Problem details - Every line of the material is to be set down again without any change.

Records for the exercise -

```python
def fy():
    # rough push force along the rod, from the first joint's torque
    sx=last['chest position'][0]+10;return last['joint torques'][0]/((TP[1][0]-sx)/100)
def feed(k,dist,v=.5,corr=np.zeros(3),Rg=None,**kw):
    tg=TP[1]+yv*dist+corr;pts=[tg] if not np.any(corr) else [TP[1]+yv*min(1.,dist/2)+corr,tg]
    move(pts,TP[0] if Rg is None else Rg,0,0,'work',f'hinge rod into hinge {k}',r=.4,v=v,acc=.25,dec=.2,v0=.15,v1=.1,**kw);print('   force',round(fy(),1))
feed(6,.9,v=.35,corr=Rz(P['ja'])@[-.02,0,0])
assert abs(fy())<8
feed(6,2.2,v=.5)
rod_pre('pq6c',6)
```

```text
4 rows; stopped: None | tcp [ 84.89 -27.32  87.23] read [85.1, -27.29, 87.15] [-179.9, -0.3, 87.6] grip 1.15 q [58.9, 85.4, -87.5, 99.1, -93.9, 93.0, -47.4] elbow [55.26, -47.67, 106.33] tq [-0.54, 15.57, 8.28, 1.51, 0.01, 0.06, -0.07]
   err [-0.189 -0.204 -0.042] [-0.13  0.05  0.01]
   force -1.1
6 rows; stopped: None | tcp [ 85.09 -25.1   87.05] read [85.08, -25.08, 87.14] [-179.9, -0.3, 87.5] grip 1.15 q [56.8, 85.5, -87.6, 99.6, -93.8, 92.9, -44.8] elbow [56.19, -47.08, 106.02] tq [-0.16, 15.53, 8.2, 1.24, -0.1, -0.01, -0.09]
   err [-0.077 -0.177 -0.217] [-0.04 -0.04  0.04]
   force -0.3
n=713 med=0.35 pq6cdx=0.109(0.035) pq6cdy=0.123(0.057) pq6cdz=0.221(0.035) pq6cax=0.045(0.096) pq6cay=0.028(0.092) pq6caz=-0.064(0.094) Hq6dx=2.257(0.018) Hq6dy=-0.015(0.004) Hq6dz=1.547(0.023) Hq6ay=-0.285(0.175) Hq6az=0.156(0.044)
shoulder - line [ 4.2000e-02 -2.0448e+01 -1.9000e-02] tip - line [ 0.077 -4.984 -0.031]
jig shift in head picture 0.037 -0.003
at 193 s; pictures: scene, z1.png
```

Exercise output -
```python
def fy():
    # rough push force along the rod, from the first joint's torque
    sx=last['chest position'][0]+10;return last['joint torques'][0]/((TP[1][0]-sx)/100)
def feed(k,dist,v=.5,corr=np.zeros(3),Rg=None,**kw):
    tg=TP[1]+yv*dist+corr;pts=[tg] if not np.any(corr) else [TP[1]+yv*min(1.,dist/2)+corr,tg]
    move(pts,TP[0] if Rg is None else Rg,0,0,'work',f'hinge rod into hinge {k}',r=.4,v=v,acc=.25,dec=.2,v0=.15,v1=.1,**kw);print('   force',round(fy(),1))
feed(6,.9,v=.35,corr=Rz(P['ja'])@[-.02,0,0])
assert abs(fy())<8
feed(6,2.2,v=.5)
rod_pre('pq6c',6)
```

```text
4 rows; stopped: None | tcp [ 84.89 -27.32  87.23] read [85.1, -27.29, 87.15] [-179.9, -0.3, 87.6] grip 1.15 q [58.9, 85.4, -87.5, 99.1, -93.9, 93.0, -47.4] elbow [55.26, -47.67, 106.33] tq [-0.54, 15.57, 8.28, 1.51, 0.01, 0.06, -0.07]
   err [-0.189 -0.204 -0.042] [-0.13  0.05  0.01]
   force -1.1
6 rows; stopped: None | tcp [ 85.09 -25.1   87.05] read [85.08, -25.08, 87.14] [-179.9, -0.3, 87.5] grip 1.15 q [56.8, 85.5, -87.6, 99.6, -93.8, 92.9, -44.8] elbow [56.19, -47.08, 106.02] tq [-0.16, 15.53, 8.2, 1.24, -0.1, -0.01, -0.09]
   err [-0.077 -0.177 -0.217] [-0.04 -0.04  0.04]
   force -0.3
n=713 med=0.35 pq6cdx=0.109(0.035) pq6cdy=0.123(0.057) pq6cdz=0.221(0.035) pq6cax=0.045(0.096) pq6cay=0.028(0.092) pq6caz=-0.064(0.094) Hq6dx=2.257(0.018) Hq6dy=-0.015(0.004) Hq6dz=1.547(0.023) Hq6ay=-0.285(0.175) Hq6az=0.156(0.044)
shoulder - line [ 4.2000e-02 -2.0448e+01 -1.9000e-02] tip - line [ 0.077 -4.984 -0.031]
jig shift in head picture 0.037 -0.003
at 193 s; pictures: scene, z1.png
```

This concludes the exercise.